Nessuno sa che cosa succederà. «Lo sforzo degli operatori umanitari per dare un’assistenza ai rifugiati è enorme ma ci sono delle situazioni che rischiano di diventare critiche», commenta Ludovica Tosolini, ostetrica e presidente della Onlus Mam Beyond Borders, «le donne incinte, per esempio, non vengono monitorate adeguatamente durante la gravidanza. La foto che ha commosso il mondo, del bimbo nato a Idomeni in una tenda, testimonia una realtà drammatica, perché è inaccettabile che nel 2016, in Europa, un bambino nasca in un campo profughi».

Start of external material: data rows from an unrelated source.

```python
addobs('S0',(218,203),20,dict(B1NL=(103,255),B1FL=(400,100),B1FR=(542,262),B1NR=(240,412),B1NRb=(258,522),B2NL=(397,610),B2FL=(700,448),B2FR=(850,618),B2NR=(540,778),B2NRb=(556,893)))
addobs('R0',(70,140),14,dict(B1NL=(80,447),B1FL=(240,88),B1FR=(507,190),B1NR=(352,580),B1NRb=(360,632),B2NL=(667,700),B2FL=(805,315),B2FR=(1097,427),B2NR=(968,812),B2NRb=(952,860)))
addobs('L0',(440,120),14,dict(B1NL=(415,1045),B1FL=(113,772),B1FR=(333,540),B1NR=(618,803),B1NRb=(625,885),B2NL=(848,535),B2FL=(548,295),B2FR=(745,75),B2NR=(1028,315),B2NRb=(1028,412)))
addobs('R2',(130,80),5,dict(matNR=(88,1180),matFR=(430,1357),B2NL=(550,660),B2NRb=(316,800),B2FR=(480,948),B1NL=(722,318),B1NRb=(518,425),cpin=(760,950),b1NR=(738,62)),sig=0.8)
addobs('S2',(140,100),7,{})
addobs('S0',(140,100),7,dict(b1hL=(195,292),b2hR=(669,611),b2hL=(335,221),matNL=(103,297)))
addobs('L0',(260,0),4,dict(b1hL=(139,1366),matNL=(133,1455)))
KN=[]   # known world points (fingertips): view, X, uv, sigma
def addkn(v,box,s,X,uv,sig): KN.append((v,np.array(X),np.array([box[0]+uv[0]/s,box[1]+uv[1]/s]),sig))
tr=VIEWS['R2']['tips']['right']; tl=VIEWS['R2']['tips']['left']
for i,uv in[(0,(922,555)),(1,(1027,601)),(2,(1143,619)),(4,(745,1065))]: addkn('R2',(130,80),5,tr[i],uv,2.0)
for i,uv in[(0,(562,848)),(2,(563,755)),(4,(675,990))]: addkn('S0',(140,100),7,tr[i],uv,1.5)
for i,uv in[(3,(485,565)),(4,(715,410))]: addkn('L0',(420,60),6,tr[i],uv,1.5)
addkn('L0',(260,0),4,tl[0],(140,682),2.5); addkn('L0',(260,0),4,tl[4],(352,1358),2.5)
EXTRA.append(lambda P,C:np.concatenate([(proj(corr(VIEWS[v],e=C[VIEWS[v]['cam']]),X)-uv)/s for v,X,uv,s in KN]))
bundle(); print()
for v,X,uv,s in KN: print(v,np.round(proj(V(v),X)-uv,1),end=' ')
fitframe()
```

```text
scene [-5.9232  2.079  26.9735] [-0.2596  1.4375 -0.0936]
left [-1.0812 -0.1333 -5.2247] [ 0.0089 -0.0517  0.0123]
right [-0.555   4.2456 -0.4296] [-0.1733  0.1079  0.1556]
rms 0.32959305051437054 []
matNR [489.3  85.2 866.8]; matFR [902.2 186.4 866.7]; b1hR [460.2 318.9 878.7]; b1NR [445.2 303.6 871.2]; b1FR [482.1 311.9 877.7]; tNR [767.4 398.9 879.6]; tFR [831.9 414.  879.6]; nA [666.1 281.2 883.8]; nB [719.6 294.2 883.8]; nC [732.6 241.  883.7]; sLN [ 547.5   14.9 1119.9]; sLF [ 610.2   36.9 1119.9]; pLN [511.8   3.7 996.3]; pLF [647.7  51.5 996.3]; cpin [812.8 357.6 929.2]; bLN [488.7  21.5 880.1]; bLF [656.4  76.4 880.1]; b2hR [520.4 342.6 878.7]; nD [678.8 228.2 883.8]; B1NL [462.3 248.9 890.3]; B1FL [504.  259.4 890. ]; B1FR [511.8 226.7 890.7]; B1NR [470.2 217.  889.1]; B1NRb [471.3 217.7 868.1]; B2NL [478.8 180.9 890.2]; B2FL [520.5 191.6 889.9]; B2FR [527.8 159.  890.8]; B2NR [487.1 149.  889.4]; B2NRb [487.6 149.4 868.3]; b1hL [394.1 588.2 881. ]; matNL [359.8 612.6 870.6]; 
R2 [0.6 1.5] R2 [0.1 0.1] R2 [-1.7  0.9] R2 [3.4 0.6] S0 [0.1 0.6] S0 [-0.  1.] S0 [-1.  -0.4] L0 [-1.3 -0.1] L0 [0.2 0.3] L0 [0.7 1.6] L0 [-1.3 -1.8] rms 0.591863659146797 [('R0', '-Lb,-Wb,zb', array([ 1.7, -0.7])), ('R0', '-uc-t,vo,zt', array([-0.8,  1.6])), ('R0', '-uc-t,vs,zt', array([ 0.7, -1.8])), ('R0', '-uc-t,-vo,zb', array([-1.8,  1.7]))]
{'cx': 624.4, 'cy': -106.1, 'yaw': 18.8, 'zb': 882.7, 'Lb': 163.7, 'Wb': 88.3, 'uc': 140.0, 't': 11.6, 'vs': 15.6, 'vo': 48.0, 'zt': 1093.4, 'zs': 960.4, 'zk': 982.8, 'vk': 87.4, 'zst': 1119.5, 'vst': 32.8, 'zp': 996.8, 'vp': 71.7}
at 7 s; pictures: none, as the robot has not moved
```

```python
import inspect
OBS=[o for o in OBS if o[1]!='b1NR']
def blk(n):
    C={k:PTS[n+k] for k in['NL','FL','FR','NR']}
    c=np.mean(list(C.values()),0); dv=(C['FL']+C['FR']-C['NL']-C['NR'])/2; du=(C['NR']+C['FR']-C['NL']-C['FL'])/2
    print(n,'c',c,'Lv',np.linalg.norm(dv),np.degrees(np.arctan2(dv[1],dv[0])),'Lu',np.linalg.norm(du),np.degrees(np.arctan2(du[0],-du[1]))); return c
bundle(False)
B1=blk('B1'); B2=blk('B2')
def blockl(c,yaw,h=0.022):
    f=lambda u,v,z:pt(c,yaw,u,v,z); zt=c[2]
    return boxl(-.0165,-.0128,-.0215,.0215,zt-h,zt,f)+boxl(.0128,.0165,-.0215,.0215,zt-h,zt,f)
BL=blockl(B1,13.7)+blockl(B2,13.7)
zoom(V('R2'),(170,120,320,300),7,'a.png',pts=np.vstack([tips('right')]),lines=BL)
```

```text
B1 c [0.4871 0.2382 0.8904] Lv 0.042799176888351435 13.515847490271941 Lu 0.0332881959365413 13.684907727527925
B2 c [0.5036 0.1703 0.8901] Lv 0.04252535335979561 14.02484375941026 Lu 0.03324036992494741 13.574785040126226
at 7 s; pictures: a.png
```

In ogni caso, nessuno sta fermo a Lesbo. A pochi chilometri da Moria, un intero albergo è stato affittato dalla Caritas greca e messo a disposizione dei profughi, grazie al sostegno economico della Caritas Svizzera. Qui vengono ospitati per due o tre giorni i soggetti più vulnerabili (donne sole con i bambini, anziani, disabili) perché possano riprendersi in un ambiente più confortevole: 88 camere per 215 persone, di cui 70 bambini. «I rifugiati arrivano esausti, segnati dallo choc del viaggio, preoccupati per il futuro», racconta Tonia Patrikiadou, la responsabile Caritas del programma: «Diamo loro una prima assistenza medica e psicologica: tutti vorrebbero andare nel Nordeuropa, dove spesso hanno già parte della famiglia, ma la realtà è che, al momento, per molti l’unica possibilità è di fare domanda d’asilo in Grecia».

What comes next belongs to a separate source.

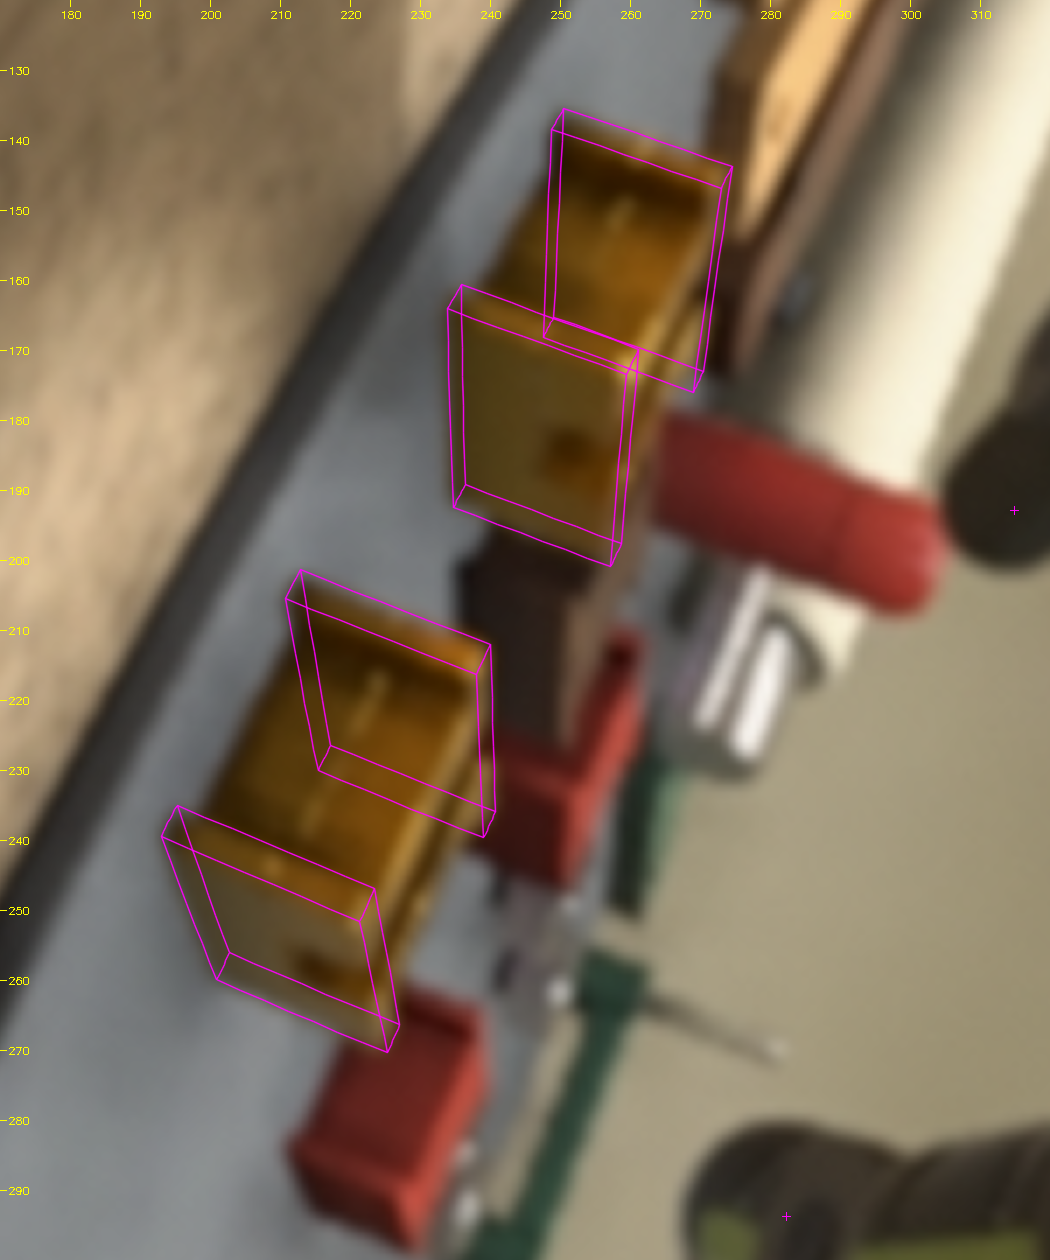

Intanto, nel giardino dell’albergo, i bambini vanno sull’altalena mentre gli adulti fumano e cercano di far passare il tempo. «Qualunque Paese va bene, basta avere la possibilità di iniziare una vita dignitosa», dice Nidal. È un ingegnere venuto con moglie e figlio da Idlib, in Siria: ci ha messo quattro anni a raccogliere i soldi per il viaggio, 2.500 euro a persona. «Durante la guerra ho visto di tutto: gente morta di fame, cadaveri in mezzo alla strada. Dopo un po’ non ci fai più caso». La traversata in mare è stata terribile: «Ci hanno obbligati a salire minacciandoci con la pistola, il motore non funzionava e continuava a spegnersi; molti si sono sentiti male». Ibrahim invece arriva da Kobane, nel Kurdistan siriano, ed è qui con la moglie, incinta di due gemelli, e due figli piccoli. Sul cellulare mostra le foto di altri tre bambini, che ha dovuto lasciare con il nonno, in Iraq; ma ora la frontiera fra Iraq e Turchia è chiusa e non sa come potranno raggiungerlo. Nonostante tutto, non ha perso la voglia di scherzare: «Mia moglie si chiama Syria – dice – e così, quando mi viene nostalgia, mi dico che ho portato tutto il mio Paese con me».